The judgement – of course, our very own Durant vs FSA judgement. For those that don’t have it on their favourites tab, I’ve referenced it below. But take a good look at Lord Justice Auld’s remarks at paragraphs 32- 51. This is the law that currently applies in the UK, whatever the European Commission would like to think.
At paragraph 50 he announces that: "a relevant filing system" for the purpose of the Act, is limited to a system:
1) in which the files forming part of it are structured or referenced in such a way as clearly to indicate at the outset of the search whether specific information capable of amounting to personal data of an individual requesting it ... is held within the system and, if so, in which file or files it is held; and
2) which has, as part of its own structure or referencing mechanism, a sufficiently sophisticated and detailed means of readily indicating whether and where in an individual file or files specific criteria or information about the applicant can be readily located.
This is in line with his previous very pragmatic views, set out in paragraph 45, on the practical reality of searching for specific and readily accessible information about individuals: “The responsibility for such searches, depending on the nature and size of the data controller's organisation, will often fall on administrative officers who may have no particular knowledge of or familiarity with a set of files or of the data subject to whose request for information they are attempting to respond. ... If the statutory scheme is to have any sensible and practical effect, it can only be in the context of filing systems that enable identification of relevant information with a minimum of time and costs, through clear referencing mechanisms within any filing system potentially containing personal data the subject of a request for information.
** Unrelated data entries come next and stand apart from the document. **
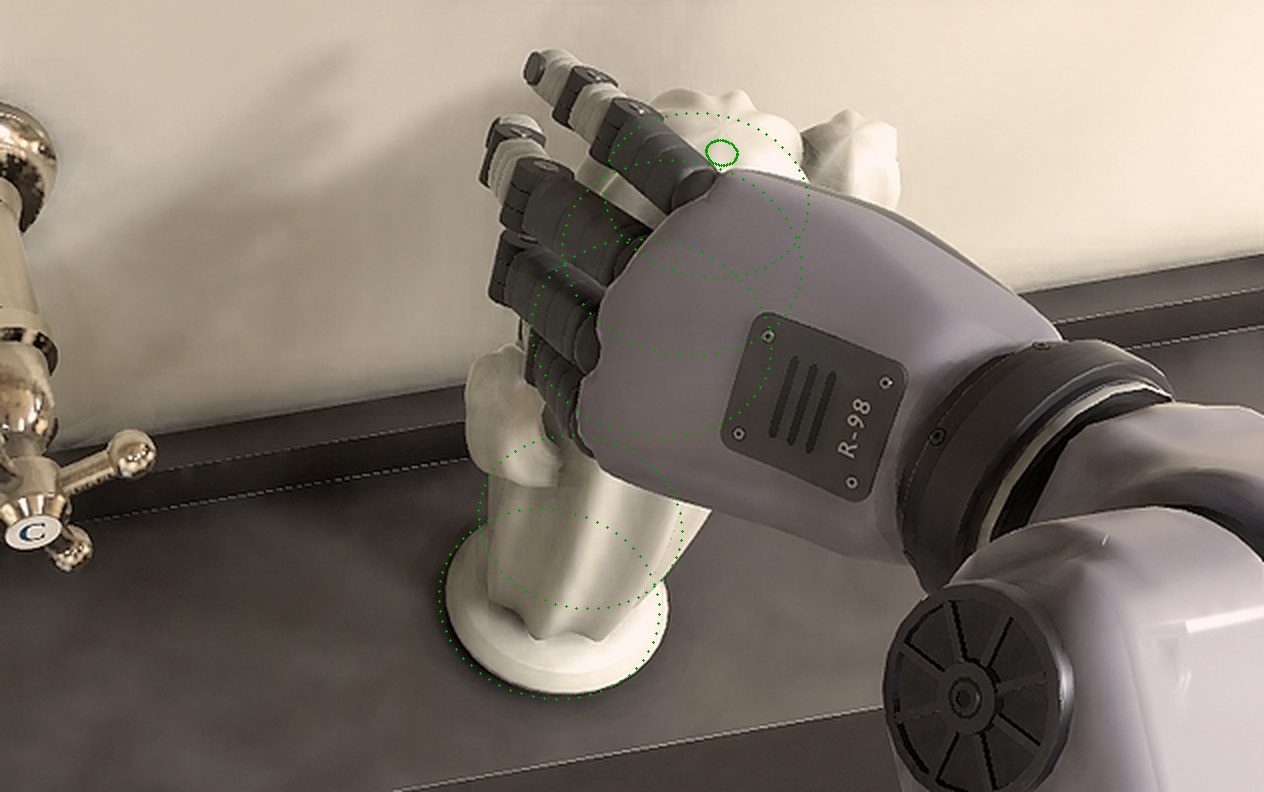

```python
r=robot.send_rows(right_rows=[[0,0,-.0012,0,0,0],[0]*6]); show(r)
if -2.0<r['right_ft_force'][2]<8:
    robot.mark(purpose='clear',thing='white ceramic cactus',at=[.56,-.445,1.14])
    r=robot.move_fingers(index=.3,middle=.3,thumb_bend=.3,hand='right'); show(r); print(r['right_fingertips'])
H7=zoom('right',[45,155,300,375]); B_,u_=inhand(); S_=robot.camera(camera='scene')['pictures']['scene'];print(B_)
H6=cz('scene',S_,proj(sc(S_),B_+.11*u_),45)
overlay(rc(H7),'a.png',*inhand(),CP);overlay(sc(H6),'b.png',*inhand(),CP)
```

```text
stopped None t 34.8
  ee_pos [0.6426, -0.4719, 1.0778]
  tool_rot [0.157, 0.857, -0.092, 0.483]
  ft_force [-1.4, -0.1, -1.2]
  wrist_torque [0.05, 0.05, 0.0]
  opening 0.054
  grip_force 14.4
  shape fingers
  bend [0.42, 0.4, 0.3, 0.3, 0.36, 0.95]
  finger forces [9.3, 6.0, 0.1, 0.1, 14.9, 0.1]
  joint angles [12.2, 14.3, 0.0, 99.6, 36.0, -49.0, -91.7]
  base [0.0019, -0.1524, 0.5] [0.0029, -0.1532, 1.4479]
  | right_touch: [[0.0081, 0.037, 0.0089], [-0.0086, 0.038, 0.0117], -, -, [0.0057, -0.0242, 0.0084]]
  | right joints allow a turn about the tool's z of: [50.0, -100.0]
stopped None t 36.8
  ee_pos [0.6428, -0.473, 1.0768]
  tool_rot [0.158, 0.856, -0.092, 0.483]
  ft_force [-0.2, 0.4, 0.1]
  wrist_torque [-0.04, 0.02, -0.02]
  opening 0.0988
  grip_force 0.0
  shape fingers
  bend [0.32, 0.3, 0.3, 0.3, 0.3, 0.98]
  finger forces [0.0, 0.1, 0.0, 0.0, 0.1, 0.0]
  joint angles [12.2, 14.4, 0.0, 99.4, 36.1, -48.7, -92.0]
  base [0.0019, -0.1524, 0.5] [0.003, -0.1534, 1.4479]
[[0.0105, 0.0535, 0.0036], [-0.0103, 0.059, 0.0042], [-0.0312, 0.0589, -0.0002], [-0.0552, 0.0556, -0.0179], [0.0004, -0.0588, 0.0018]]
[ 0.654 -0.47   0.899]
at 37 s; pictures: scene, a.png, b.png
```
Anything less, which, for example, requires the searcher to leaf through files to see what and whether information qualifying as personal data of the person who has made the request is to be found there, would bear no resemblance to a computerised search. And ... it could, in its length and other costs, have a disproportionate effect on the property rights of data controllers under Article 1 of the First Protocol to the European Convention on Human Rights, who are only allowed a limited time ... 40 days ... to respond to requests, and are entitled to only a nominal fee in respect of doing so."
So, how will the Commission fudge this issue? Will it allow Member States to continue to have their own local rules on what manual files are covered, or will it be bold and try a new rule to apply to everything, regardless of the additional costs that may be imposed on data controllers in certain Member States?